Lorina approached the statue and wiped some specs of dust from her mother’s face. The gesture was tender and practical, a daughter’s ritual against the indignities of stillness. The dust clung to her fingertip like reluctance.
“Father refused, but mother insisted, without the Tree of Life, there will be no elves. This is a temporary solution that the Witch of the Mare came up with to stop the spread of that disease the Envious Death had placed upon them both.” She turned to Ludwig. The name of the witch was spoken without fear, with respect that had endured beyond outcomes. It put an old friendship in the air, one that had cost dearly and still was named with warmth.
“How would killing the Envious Death remove this disease?” Ludwig asked. He let the harshness of the premise stand naked between them. Hope that has to step over clarity to reach its place is a hope that falls later.
“It’s her weapon. The Envious Death’s weapon has the ability to cause plagues and illnesses and it can also remove them. As long as it is in her hands, all those she infected will suffer eternally.” Her voice did not rise. The enormity of it was carried in the evenness, the way one states a law of the world that has already proved itself on bodies.
“Sounds simple enough, how come you guys didn’t try and fight?” Ludwig said. The dryness in the words was not mockery. It was the way soldiers speak of impossible roads to keep from cursing them.
“We can’t stay away from the tree of life more than a few days. My time back at Mira was already stretched thin, and just going to the kingdom of the sands and back would take weeks. Not to mention fighting in foreign territory. We’ll die before we even reach their gates…and the humans…” She did not spit the last word, yet it did not enter the room clean. The distance between peoples lay in it like grit.
“You can’t ask them for help due to all your past history…” He remembered the guards’ hands at the leaf, the careful gap left between bodies and blades.

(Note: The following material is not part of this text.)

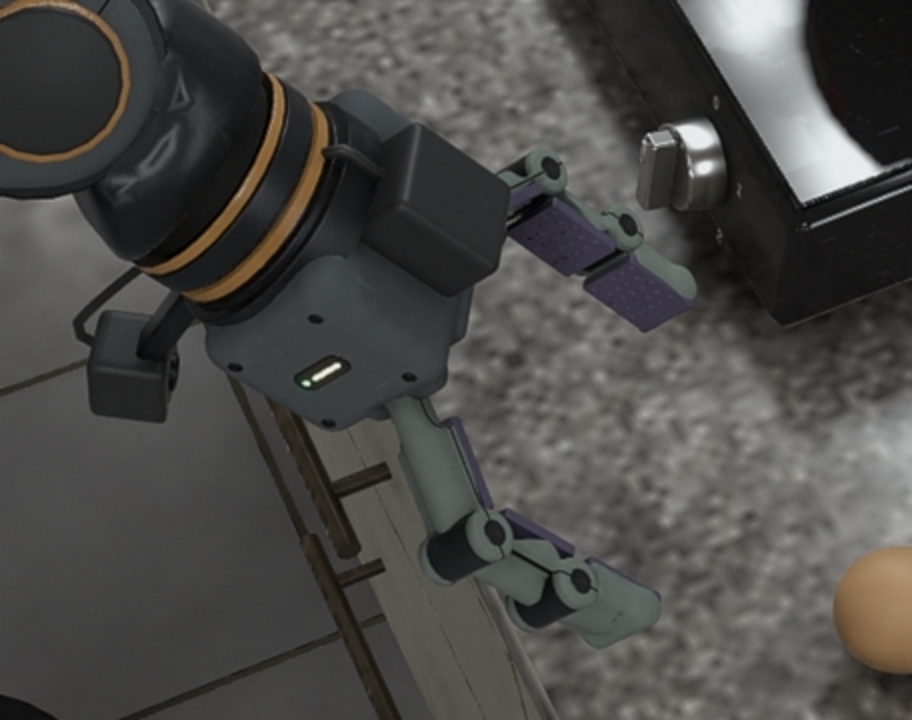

The war lived on in small muscles.
“It was all her ploy, to cause strife between us and the humans, label us as traitors, isolate us, then drive the final nail in the coffin, by poisoning my parents.” The strategy was neat enough to admire if one could step outside its cost. Her jaw tightened on the last words, and then loosened by force, as if she refused to give the enemy the courtesy of worsened posture.
Ludwig thought for a second, “I see. I can’t promise you that I’ll be able to win, but our goals align, after all, it’s my mission to take down everyone of the Usurpers.” He let the vow stand without ornament. The room felt it. Even the slow glow in the roots seemed to answer, faintly brighter and then calm again.
“I knew you’d help us. In that case how about I help you instead,” she said. There was relief in it, yes, but also intent, a plan that had been waiting for a door to open.
“How so?” His hands stayed loose at his sides.
“Well, follow me then.” She turned toward another seam in the bark that had not been there a heartbeat ago. The air before it cooled, and the scent of wet earth deepened, as if whatever waited beyond had pulled the forest closer in preparation.